The rolling prairies’ billowy swell,
Breezy upland and timbered dell,
Stately mansion and hut forlorn,
All are hidden by walls of corn.
~From WALLS OF CORN by Ellen P. Atherton
Late July and August paint heaven’s dome with soft shades of blue while the land below is brandished into bands of brown–wide bands of brown that stretch far and away across the Texas prairies. Some of these bands are made up of row after row of corn plants that were once tall and slender and green. Now that their ears of golden corn have been removed all that remains are acres and acres and miles and miles of brittle, brown stalks. Since the pretty, shiny silks and the hum of the bees that feasted on the pollen-laden tassels are gone, farmers are in the process of cutting down the dead stalks, exposing the furrowed rows beneath that stripe the earth with a beauty of their own. Although the land is currently bare, it yet speaks of holy promise and the field mice are dining like kings on the remaining nubbins still rooted in the fertile soil.

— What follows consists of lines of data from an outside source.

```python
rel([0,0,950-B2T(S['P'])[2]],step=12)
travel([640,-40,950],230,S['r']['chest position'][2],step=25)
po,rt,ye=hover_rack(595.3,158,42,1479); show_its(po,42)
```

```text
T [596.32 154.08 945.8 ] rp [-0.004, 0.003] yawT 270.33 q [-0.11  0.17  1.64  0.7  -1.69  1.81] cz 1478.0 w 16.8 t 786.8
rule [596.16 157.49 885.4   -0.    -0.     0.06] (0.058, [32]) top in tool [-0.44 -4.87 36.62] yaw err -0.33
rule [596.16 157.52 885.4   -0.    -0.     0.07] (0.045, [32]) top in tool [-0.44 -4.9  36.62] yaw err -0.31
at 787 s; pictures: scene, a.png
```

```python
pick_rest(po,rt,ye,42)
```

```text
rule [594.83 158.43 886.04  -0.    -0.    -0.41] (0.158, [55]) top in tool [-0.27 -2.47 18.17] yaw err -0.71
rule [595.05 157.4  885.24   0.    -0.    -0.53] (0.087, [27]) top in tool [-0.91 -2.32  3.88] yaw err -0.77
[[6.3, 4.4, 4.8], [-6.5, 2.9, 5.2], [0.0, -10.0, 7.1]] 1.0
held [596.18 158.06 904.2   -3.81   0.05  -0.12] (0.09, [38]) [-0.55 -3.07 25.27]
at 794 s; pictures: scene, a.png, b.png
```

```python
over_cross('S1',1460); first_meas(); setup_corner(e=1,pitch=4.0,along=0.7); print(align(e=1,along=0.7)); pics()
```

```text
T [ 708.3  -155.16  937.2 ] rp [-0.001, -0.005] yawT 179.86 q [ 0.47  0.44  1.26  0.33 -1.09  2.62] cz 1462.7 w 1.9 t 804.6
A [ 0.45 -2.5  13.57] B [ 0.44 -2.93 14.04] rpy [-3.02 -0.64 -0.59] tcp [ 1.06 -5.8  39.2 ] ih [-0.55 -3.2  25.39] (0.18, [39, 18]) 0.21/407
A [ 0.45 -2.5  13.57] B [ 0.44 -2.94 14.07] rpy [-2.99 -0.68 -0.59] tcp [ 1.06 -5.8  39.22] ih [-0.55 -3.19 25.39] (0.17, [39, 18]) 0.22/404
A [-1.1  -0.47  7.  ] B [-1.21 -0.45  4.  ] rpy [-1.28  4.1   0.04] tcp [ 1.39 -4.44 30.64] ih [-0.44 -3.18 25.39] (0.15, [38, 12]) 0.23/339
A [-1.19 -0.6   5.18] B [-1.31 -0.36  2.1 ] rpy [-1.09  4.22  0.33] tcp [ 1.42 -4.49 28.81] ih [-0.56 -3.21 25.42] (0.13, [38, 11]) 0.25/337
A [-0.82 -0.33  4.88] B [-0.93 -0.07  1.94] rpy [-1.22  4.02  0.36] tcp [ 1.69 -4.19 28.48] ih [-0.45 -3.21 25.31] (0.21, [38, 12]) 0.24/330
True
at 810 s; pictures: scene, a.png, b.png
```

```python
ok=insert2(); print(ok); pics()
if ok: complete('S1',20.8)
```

God’s continuing provisions and the uninterrupted reoccurrence of Eden’s cycles in the Genesis saga immeasurably comfort those who love and/or work close to the land. They know that only a Divine Hand could have set such things in motion because they’ve seen time and time again that Creation is far too cleverly and intricately designed to be the result of a random, cosmic “big bang.” Those kinds of indiscriminate explosions and sparks are finite, and there is simply nothing in them that guarantees prosperous continuance or that proves the faithful genius of a clear and lasting purpose in what they initiate. The resulting random events come and go with no rhyme or reason. Whereas in God’s Creation, verse and design can be found in everything; what He ordained in the beginning ceaselessly comes to pass.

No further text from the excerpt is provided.